In 1954 the National Conference of Commissioners on Uniform State Laws issued the Model Post-Mortem Examinations Act (the Model Act). The Act stated the following: The purpose of the Post-Mortem Examinations Act is to provide a means whereby greater competence can be assured in determining causes of death where criminal liability may be involved. Experience has shown that many elected coroners are not well trained in the field of pathology, and the Act should set up in each state an Office headed by a trained pathologist, this Office to have jurisdiction over post-mortem examinations for criminal purposes. The Office would supersede the authority of Coroner’s Offices in this field.

In 1958, the American Board of Pathology formally identified Forensic Pathology as a subspecialty. The Board began issuing certificates of special competence in Forensic Pathology (i.e. “Board Certified”) to qualified pathologists in 1959.

Between 1960 and 1979, 12 states converted from coroners to medical examiners. Also during that time, Texas Code was change to include: “Subject to the provisions of this Act, the Commissioners Court of any county having a population of more than one million and not having a reputable medical school as defined in Articles 4501 and 4503, Revised Civil Statutes of Texas, shall establish and maintain the office of medical examiner, and the Commissioners Court of any county may establish and provide for the maintenance of the office of medical examiner.”
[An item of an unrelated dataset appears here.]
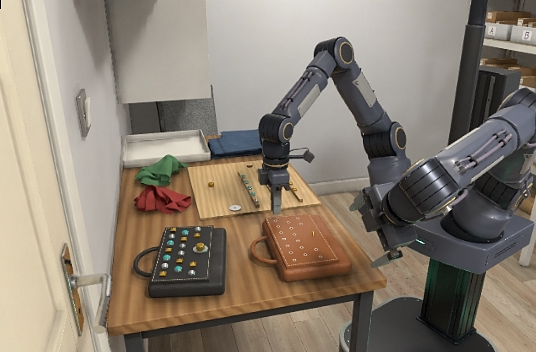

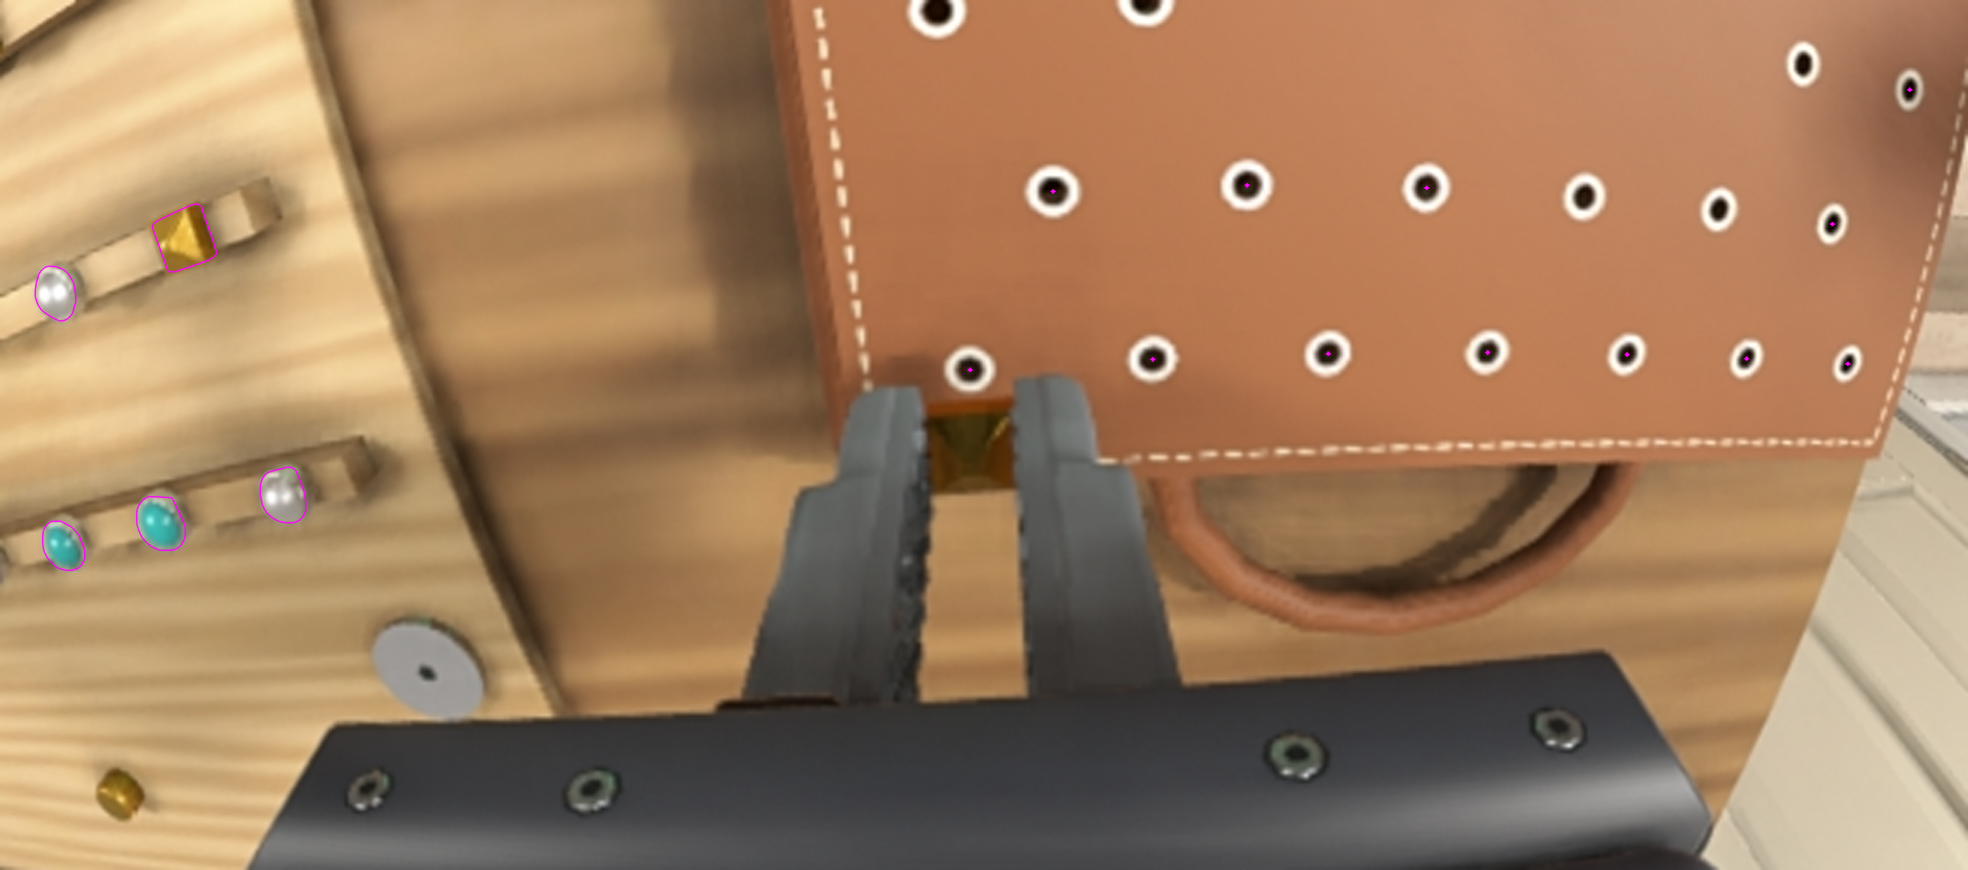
During the period of 1969 to 1987, the Washington State counties (in chronological order) of King, Whatcom, Pierce, and Snohomish converted under “Home Rule” from coroner to medical examiner.

1999: Spokane County and Clark County convert by popular vote of the people each county from coroner to medical examiner under RCW 36.24.190.

2009: The National Research Council published the report of its Committee on Identifying the Needs of the Forensic Sciences Community titled Strengthening Forensic Science in the United States: A Path Forward. Included in the recommendations is the statement “Congress should authorize and appropriate incentive funds to the National Institute of Forensic Science (NIFS) for allocation to states and jurisdictions to establish medical examiner systems, with the goal of replacing and eventually eliminating existing coroner systems.

In 2012, the U.S. Department of Justice identified only Clark County Nevada, King County Washington, and the counties of the State of Montana as jurisdictions that routinely held coroner inquests in cases of fatal officer-involved shootings. That represented only 58 of 2,342 death investigation jurisdictions in the U.S. It is of note that King County has a medical examiner system that replaced the coroner in 1969, but the coroner inquest authority was given to the elected County Executive, not to the medical examiner, making the inquests political, not investigatory.

In 2013, Nevada’s Clark County (Las Vegas) Commission voted to do away with the county’s controversial coroner’s inquest process (legal challenges went all the way to the State Supreme Court), introducing a new fact-finding process into fatal officer-involved shootings. The board approved a new “police fatality review process” that streamlined the incident review process, including doing away with a panel of members of the public that had acted as a “jury” during inquests, and moved the hearings out of courtrooms.